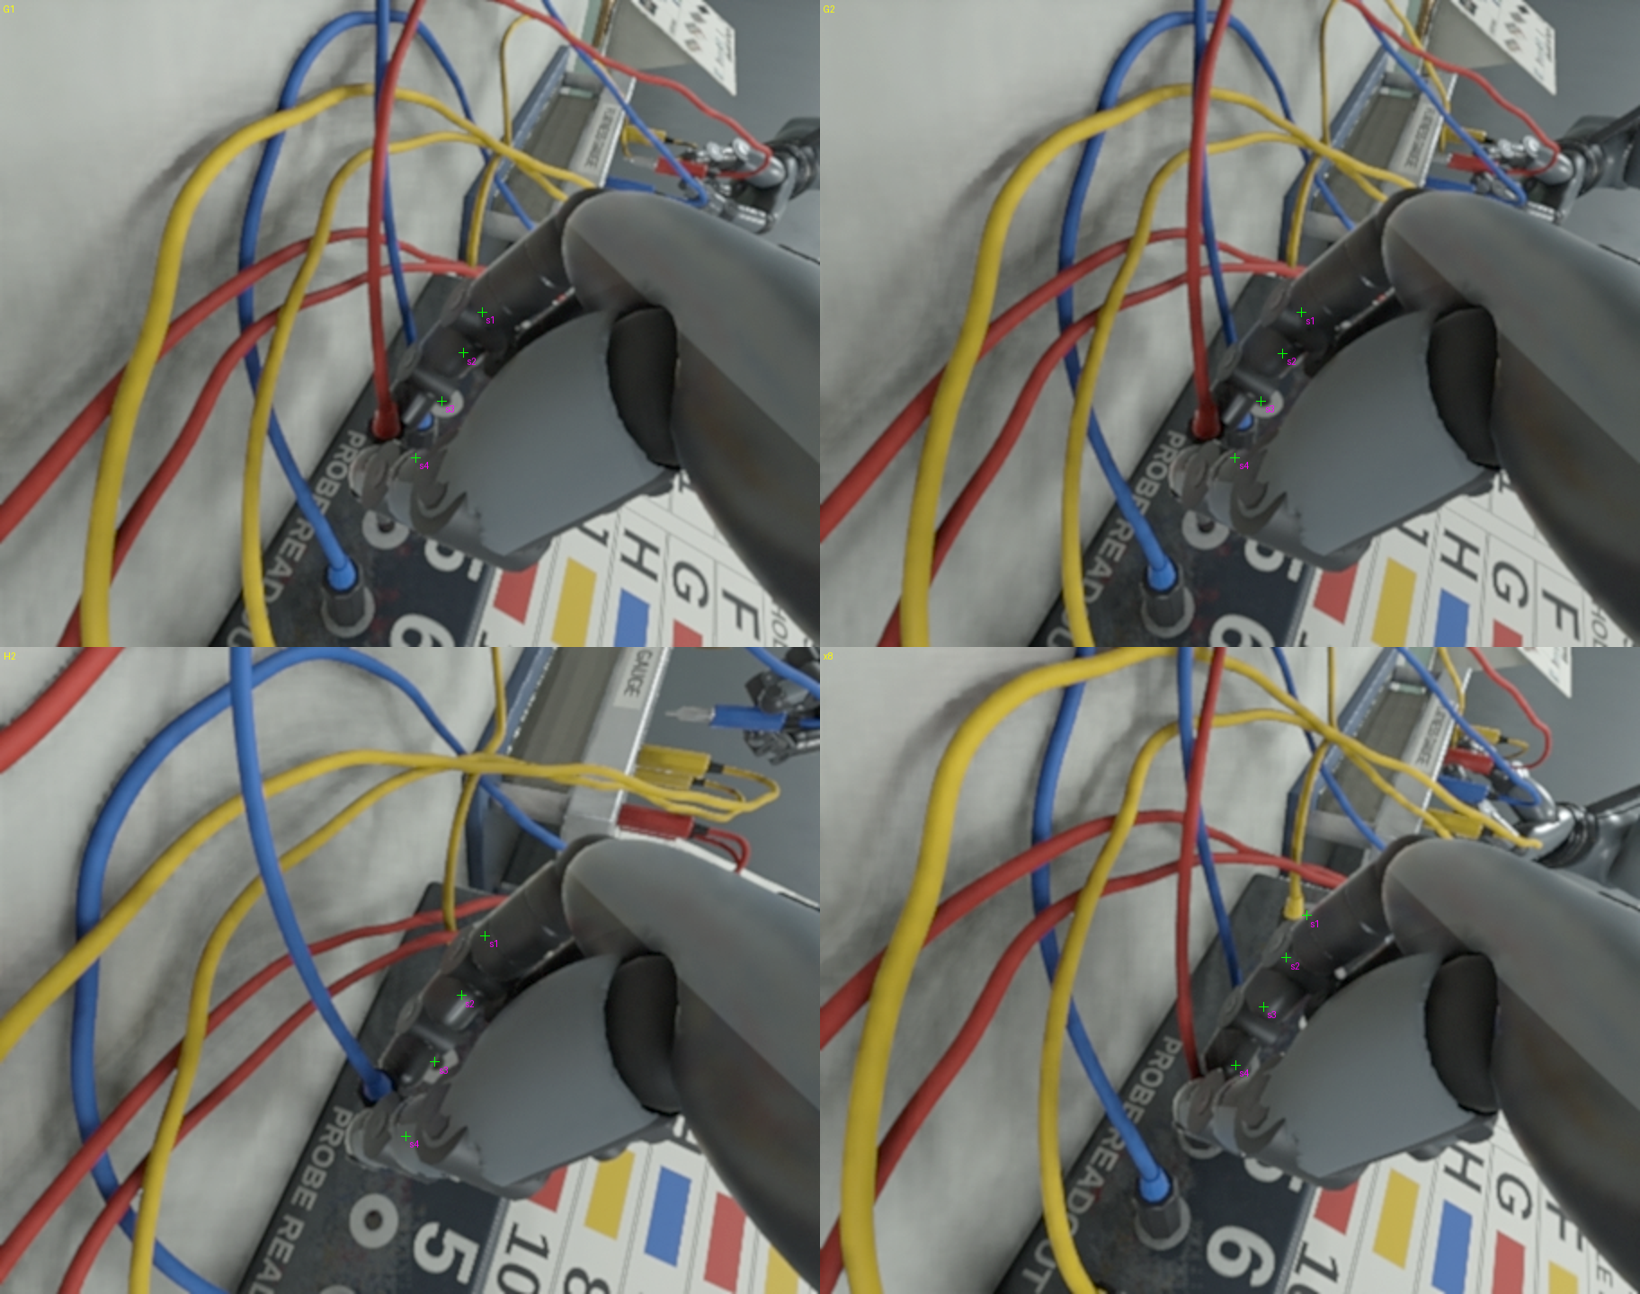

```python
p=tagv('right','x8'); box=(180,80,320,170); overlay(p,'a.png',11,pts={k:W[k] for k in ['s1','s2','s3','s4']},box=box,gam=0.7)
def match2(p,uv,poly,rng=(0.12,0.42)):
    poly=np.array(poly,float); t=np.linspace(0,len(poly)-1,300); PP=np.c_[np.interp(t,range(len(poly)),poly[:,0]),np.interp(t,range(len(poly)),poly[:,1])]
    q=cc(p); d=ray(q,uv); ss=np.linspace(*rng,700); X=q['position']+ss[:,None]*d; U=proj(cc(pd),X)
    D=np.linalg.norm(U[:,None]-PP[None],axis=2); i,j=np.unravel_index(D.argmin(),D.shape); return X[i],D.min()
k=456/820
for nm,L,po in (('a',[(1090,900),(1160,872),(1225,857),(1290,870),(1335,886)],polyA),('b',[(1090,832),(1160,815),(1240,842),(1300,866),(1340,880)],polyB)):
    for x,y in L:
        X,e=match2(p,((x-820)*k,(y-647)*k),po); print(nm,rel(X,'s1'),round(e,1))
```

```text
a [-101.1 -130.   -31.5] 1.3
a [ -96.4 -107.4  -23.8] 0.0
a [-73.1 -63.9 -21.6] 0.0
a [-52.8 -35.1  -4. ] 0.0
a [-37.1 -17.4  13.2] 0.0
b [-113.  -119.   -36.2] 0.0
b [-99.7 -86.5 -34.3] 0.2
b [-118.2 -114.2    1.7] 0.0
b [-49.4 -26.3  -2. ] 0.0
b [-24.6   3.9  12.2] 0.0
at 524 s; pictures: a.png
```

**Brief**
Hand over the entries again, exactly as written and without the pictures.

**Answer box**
```python
p=tagv('right','x8'); box=(180,80,320,170); overlay(p,'a.png',11,pts={k:W[k] for k in ['s1','s2','s3','s4']},box=box,gam=0.7)
def match2(p,uv,poly,rng=(0.12,0.42)):
    poly=np.array(poly,float); t=np.linspace(0,len(poly)-1,300); PP=np.c_[np.interp(t,range(len(poly)),poly[:,0]),np.interp(t,range(len(poly)),poly[:,1])]
    q=cc(p); d=ray(q,uv); ss=np.linspace(*rng,700); X=q['position']+ss[:,None]*d; U=proj(cc(pd),X)
    D=np.linalg.norm(U[:,None]-PP[None],axis=2); i,j=np.unravel_index(D.argmin(),D.shape); return X[i],D.min()
k=456/820
for nm,L,po in (('a',[(1090,900),(1160,872),(1225,857),(1290,870),(1335,886)],polyA),('b',[(1090,832),(1160,815),(1240,842),(1300,866),(1340,880)],polyB)):
    for x,y in L:
        X,e=match2(p,((x-820)*k,(y-647)*k),po); print(nm,rel(X,'s1'),round(e,1))
```

```text
a [-101.1 -130.   -31.5] 1.3
a [ -96.4 -107.4  -23.8] 0.0
a [-73.1 -63.9 -21.6] 0.0
a [-52.8 -35.1  -4. ] 0.0
a [-37.1 -17.4  13.2] 0.0
b [-113.  -119.   -36.2] 0.0
b [-99.7 -86.5 -34.3] 0.2
b [-118.2 -114.2    1.7] 0.0
b [-49.4 -26.3  -2. ] 0.0
b [-24.6   3.9  12.2] 0.0
at 524 s; pictures: a.png
```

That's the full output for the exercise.